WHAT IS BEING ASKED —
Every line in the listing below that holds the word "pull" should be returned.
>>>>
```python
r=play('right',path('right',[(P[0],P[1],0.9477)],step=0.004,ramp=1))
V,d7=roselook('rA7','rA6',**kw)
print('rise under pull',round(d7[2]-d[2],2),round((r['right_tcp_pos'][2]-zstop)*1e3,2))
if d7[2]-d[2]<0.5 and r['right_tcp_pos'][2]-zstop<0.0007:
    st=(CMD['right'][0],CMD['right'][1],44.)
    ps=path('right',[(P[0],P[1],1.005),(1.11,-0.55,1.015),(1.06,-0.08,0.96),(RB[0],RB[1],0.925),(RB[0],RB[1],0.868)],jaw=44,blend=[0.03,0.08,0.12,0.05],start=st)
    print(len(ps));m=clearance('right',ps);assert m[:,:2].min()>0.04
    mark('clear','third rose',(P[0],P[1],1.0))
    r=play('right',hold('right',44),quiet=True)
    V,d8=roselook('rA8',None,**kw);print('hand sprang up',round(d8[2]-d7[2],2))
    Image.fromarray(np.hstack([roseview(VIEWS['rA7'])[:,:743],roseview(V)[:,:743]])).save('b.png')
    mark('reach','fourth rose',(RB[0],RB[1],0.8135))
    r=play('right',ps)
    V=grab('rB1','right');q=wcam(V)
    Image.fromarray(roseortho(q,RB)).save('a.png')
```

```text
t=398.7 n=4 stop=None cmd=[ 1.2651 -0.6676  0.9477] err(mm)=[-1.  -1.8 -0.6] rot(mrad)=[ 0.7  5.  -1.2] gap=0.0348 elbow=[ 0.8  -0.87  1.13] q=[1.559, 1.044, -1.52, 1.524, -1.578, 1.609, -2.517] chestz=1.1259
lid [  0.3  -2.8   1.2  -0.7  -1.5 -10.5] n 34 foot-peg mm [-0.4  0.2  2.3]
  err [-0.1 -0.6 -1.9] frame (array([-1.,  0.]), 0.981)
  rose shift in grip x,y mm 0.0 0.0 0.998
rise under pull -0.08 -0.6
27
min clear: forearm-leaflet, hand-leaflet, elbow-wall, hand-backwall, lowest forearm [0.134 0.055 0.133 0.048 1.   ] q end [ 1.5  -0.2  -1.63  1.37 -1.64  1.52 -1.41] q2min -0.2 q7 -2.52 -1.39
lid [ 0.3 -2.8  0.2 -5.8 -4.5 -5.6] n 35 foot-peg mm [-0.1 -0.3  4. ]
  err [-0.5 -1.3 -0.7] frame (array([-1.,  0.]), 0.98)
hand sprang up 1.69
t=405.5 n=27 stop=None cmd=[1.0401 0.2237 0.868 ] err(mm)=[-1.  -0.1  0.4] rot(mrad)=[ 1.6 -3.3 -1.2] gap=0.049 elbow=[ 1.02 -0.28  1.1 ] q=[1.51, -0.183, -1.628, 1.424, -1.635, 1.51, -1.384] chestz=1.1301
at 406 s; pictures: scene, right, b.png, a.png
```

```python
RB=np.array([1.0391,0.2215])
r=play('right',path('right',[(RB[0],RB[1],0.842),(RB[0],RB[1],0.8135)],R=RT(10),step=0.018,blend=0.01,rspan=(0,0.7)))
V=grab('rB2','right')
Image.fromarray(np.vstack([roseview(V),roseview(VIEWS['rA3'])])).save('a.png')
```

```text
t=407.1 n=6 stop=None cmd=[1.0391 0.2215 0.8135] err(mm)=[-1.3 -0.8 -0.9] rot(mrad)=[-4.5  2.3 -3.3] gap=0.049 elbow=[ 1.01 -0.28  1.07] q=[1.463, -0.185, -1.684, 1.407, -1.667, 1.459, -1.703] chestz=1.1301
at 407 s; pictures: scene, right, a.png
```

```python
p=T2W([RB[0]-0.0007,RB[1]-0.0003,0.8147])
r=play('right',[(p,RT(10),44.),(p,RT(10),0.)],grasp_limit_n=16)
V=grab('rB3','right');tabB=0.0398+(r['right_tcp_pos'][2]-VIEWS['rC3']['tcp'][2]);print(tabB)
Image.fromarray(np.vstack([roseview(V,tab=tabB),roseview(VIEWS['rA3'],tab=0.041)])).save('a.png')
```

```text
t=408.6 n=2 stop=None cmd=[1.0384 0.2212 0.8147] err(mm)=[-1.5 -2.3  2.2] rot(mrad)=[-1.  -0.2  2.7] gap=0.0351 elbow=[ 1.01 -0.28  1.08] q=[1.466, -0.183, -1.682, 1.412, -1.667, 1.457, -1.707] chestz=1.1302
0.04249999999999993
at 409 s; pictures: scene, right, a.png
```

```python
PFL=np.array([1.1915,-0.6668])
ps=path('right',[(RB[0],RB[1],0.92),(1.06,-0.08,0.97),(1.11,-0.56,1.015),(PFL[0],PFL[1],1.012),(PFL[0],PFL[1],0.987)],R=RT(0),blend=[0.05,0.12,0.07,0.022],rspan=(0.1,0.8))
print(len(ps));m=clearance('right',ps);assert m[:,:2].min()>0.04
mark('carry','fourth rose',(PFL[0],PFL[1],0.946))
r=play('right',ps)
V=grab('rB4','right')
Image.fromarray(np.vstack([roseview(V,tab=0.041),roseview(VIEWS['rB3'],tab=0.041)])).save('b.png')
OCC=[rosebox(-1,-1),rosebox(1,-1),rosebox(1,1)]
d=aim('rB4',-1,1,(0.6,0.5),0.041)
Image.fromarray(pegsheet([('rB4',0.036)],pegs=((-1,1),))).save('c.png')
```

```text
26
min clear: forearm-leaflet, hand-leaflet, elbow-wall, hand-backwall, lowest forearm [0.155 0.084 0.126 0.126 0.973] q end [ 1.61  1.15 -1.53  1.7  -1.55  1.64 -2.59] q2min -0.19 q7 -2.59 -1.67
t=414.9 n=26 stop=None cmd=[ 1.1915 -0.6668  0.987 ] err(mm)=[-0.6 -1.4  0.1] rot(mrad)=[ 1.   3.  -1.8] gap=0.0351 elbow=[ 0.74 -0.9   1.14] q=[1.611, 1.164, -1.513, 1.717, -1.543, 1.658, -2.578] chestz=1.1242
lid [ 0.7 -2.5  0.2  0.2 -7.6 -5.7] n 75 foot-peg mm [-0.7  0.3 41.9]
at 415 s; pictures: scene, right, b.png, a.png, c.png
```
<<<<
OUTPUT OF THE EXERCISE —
print('rise under pull',round(d7[2]-d[2],2),round((r['right_tcp_pos'][2]-zstop)*1e3,2))
rise under pull -0.08 -0.6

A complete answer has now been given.